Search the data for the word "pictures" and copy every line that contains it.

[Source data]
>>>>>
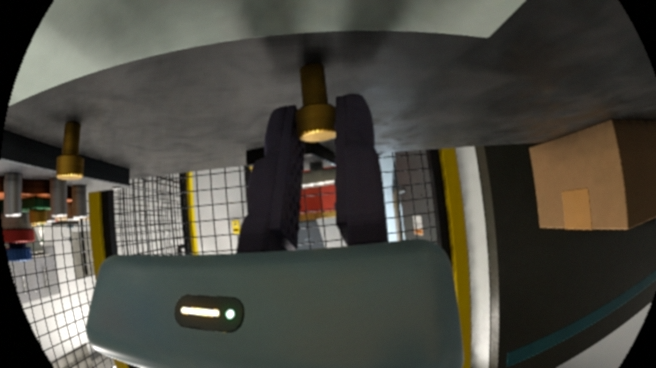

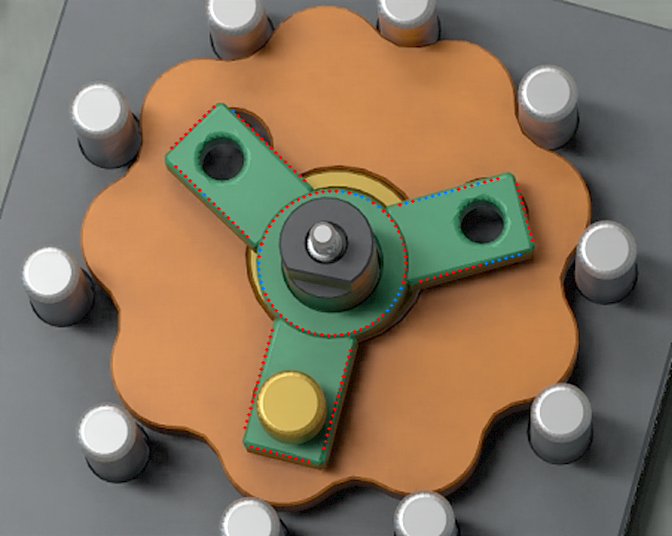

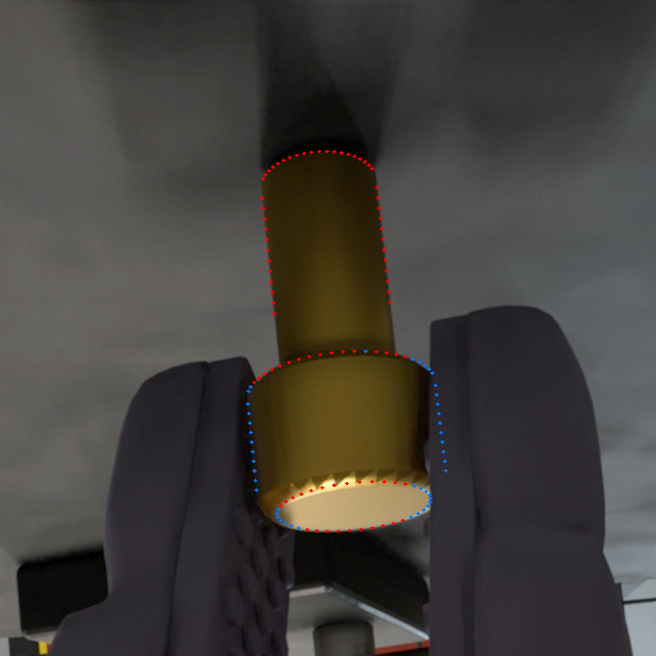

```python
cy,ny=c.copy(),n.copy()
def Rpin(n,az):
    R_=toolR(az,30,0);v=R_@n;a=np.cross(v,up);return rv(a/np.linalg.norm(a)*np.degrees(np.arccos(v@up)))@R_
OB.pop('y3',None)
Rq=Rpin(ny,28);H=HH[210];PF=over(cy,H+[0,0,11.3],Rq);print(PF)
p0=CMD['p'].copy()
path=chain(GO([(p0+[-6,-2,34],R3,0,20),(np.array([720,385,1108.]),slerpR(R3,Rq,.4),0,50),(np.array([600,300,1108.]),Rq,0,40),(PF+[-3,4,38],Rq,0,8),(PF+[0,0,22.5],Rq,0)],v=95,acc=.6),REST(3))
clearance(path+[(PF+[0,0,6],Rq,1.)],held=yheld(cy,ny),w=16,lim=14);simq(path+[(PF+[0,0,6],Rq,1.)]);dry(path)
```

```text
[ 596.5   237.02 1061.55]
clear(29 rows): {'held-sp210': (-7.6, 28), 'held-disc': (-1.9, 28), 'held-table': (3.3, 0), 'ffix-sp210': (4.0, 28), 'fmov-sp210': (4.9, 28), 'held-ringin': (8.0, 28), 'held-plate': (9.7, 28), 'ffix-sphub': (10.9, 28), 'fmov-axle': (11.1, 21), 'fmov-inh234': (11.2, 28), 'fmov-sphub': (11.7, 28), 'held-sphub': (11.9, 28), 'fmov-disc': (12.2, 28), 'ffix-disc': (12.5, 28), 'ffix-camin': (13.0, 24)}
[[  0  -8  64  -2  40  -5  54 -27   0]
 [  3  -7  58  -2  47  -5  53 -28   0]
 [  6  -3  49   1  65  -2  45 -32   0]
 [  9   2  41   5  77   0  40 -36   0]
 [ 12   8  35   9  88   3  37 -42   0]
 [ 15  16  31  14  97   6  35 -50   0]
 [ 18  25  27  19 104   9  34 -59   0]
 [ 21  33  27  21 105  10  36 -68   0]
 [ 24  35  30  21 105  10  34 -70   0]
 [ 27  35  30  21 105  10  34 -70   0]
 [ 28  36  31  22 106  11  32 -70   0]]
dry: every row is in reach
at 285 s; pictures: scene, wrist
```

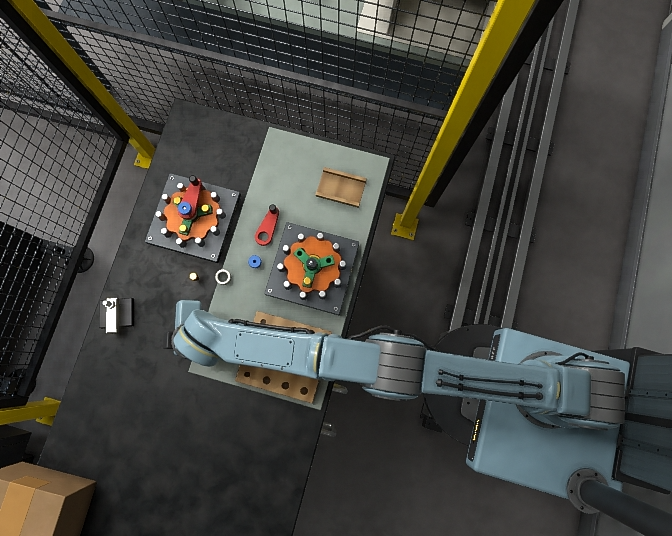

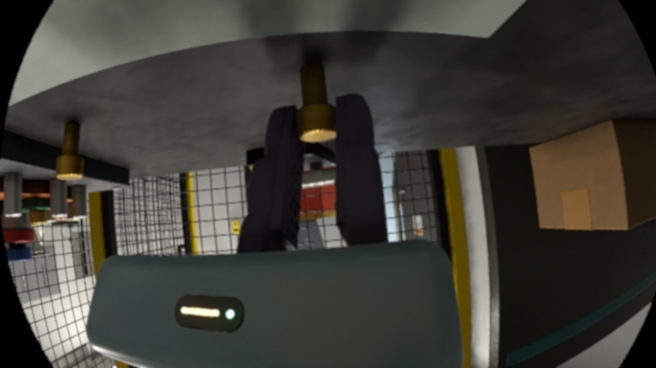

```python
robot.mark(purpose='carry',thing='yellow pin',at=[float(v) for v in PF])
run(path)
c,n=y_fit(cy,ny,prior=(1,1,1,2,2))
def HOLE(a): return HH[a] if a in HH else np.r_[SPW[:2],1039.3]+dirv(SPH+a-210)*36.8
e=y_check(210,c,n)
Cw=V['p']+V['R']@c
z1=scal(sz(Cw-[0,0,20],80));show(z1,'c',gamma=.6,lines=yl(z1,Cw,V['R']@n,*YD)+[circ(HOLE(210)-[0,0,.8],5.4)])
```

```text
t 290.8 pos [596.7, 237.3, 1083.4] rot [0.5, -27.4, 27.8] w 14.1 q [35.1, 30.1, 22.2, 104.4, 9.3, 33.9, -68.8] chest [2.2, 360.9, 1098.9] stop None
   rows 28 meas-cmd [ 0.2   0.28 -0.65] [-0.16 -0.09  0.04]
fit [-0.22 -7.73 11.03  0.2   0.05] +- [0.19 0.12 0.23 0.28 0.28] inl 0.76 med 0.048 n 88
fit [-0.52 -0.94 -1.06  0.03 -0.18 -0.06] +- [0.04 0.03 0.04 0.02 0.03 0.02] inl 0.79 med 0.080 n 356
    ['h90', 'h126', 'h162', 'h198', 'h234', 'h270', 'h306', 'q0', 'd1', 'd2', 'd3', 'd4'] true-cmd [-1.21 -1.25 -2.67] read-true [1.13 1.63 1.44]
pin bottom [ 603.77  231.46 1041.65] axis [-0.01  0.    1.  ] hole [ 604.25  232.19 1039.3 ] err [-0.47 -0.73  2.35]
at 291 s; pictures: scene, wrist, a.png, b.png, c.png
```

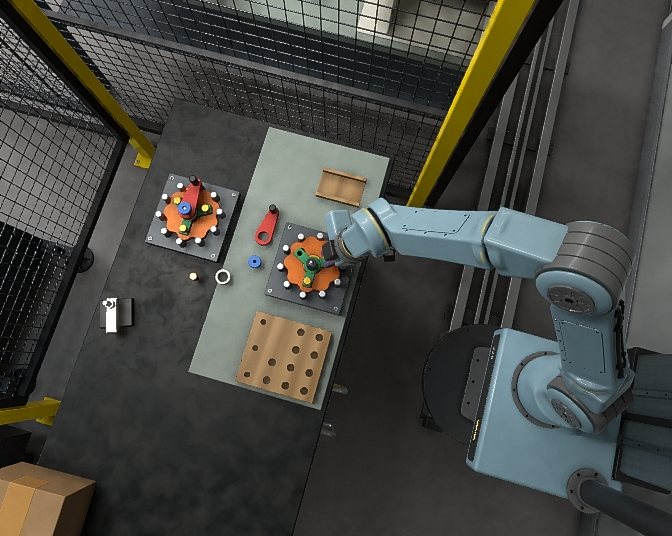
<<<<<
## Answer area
at 285 s; pictures: scene, wrist
at 291 s; pictures: scene, wrist, a.png, b.png, c.png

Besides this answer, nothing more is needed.